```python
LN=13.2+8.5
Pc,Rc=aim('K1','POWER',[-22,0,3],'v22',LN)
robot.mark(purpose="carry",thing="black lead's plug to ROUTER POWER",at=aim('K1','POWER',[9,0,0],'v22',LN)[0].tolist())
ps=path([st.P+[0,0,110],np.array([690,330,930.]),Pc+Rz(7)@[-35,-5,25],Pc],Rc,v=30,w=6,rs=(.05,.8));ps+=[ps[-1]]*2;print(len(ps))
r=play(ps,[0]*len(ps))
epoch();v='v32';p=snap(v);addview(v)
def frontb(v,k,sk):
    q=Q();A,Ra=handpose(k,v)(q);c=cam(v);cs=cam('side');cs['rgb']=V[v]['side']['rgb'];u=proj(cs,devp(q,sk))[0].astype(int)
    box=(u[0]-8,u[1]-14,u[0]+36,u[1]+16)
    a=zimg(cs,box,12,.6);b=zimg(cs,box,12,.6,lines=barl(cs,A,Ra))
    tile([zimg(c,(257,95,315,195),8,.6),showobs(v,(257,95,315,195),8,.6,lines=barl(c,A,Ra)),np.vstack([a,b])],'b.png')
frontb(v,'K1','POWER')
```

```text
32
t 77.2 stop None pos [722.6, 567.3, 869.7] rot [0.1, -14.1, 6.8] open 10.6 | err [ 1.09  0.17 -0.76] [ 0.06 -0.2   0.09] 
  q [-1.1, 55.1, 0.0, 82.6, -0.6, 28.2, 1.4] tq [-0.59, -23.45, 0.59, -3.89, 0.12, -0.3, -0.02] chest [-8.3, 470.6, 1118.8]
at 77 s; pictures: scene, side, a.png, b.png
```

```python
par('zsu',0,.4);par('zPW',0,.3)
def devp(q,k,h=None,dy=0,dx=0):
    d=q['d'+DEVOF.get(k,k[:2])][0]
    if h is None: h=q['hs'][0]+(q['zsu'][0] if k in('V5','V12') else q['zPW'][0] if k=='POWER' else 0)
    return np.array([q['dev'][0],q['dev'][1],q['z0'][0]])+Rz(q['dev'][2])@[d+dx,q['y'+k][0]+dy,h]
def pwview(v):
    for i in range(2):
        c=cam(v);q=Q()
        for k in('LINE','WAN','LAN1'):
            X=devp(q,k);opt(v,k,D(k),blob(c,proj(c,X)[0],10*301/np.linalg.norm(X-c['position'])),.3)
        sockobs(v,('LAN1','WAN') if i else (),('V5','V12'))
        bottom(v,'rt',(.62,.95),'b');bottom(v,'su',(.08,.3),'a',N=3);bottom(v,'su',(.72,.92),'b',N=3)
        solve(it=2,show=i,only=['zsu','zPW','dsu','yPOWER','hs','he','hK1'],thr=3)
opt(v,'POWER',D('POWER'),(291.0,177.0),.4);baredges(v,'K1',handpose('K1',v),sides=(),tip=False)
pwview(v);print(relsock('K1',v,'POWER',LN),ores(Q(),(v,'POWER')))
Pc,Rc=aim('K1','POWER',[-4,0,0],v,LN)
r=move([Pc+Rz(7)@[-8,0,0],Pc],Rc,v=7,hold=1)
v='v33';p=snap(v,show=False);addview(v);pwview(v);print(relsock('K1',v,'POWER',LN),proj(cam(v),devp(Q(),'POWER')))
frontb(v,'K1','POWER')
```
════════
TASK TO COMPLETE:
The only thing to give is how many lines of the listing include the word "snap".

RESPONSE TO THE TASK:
2